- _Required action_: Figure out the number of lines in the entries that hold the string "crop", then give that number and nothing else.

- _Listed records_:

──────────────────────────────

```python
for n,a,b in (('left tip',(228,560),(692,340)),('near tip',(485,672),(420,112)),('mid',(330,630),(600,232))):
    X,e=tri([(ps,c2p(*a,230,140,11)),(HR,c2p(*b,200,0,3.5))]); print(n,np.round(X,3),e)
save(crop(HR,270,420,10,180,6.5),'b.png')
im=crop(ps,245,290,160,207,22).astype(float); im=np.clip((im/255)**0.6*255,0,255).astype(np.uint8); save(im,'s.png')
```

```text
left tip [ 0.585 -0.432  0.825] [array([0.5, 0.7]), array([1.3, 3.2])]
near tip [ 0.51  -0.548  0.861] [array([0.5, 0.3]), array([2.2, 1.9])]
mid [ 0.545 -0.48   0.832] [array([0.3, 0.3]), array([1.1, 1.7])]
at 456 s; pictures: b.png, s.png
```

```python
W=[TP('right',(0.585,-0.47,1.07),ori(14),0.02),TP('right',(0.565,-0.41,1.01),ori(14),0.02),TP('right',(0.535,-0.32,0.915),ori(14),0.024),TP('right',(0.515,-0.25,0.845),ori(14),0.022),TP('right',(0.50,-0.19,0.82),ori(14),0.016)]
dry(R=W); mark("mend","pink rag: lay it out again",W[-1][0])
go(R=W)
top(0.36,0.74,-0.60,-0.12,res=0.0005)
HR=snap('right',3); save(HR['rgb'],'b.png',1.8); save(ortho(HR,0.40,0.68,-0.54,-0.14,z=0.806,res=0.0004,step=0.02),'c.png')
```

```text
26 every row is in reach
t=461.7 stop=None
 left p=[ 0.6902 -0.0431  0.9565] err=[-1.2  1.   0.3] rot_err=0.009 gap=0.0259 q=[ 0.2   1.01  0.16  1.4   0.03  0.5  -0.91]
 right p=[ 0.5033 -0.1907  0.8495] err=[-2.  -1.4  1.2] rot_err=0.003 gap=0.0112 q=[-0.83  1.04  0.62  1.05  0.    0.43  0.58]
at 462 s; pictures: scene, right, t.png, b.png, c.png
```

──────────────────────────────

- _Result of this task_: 2